Zoltan Sebescen

Personal information
- Full name: Zoltan Sebescen
- Date of birth: 1 October 1975 (age 50)
- Place of birth: Ehingen, West Germany
- Height: 1.89 m (6 ft 2 in)
- Position(s): Right-back, right winger

Youth career
- 1982–1994: Stuttgarter Kickers

Senior career*
- Years: Team / Apps / (Gls)
- 1994–1999: Stuttgarter Kickers / 72 / (7)
- 1999–2001: VfL Wolfsburg / 40 / (10)
- 2001–2004: Bayer Leverkusen / 32 / (3)
- Total:  / 144 / (20)

International career
- 1999–2000: Germany B / 3 / (1)
- 2000: Germany / 1 / (0)

= Zoltán Sebescen =

German footballer

Zoltan Sebescen (Zoltán Sebestyén, /hu/; born 1 October 1975) is a German former professional footballer who played as a right-back or right-winger.

==Club career==
Sebescen was born in Ehingen. He started his career at Stuttgarter Kickers, where he played at a senior level from 1994, in the Regionalliga Süd, and from, in 1996 the 2. Bundesliga. In 1999, he transferred to Bundesliga side VfL Wolfsburg and then in 2001 to Bayer Leverkusen. With Bayer, Sebescen played in the 2002 UEFA Champions League Final, losing to Real Madrid. In 2003, he had to undergo several knee surgeries, due to problems caused by lyme disease.
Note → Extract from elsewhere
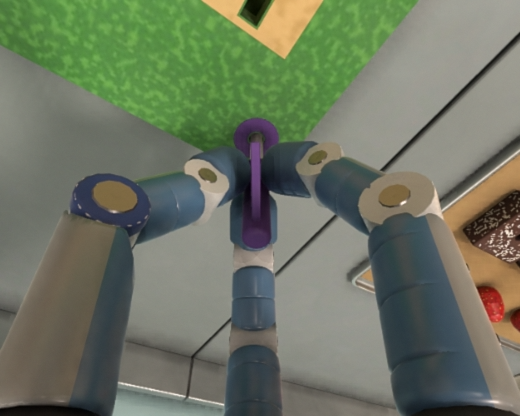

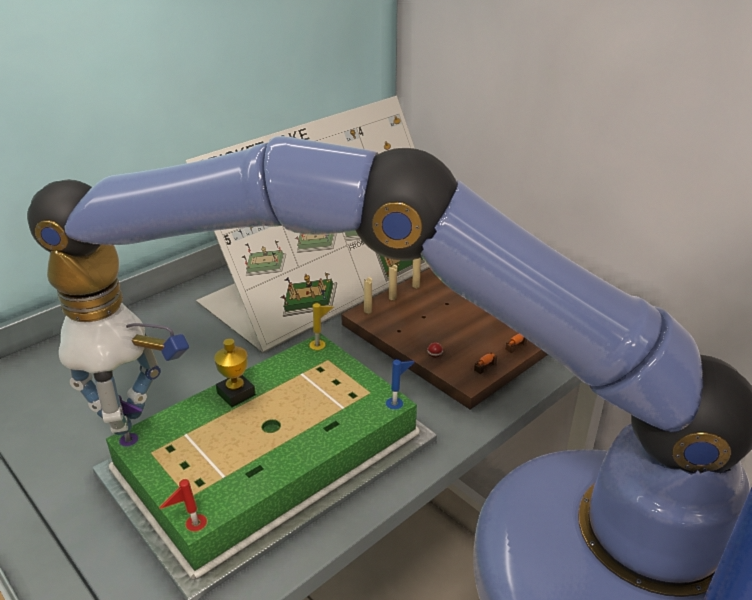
Having not been able to play for years, Sebescen announced his early retirement, aged 29, on 16 August 2005. He had played 72 times in the Bundesliga, scoring 13 times, and 52 times in the 2. Bundesliga, scoring 5 times.

==International career==
Sebescen became the first VfL Wolfsburg player to earn a cap for the Germany national football team when he played in a friendly against the Netherlands in Amsterdam in February 2000. Being placed in an unaccustomed right-back position, he produced a dismal performance against Dutch winger Boudewijn Zenden and was substituted at half-time. He subsequently was not called up again.

==Coaching career==
In July 2007, he started working as youth coordinator for his first club, Stuttgarter Kickers.

==Personal life==
He is of Hungarian descent.

On 31 October 2019, 44-year-old Sebescen returned to the pitch, signing for German amateur club TV Unterboihingen. Since his retirement in 2005, Sebescen had only played old-boys football, among others for his former club Bayer Leverkusen. Sebescen had worked together with Unterboihingen's manager Daniel Zeller's brother, Philipp, at the sporting goods company Decathlon. Sebescen got his debut for Unterboihingen on 1 December 2019.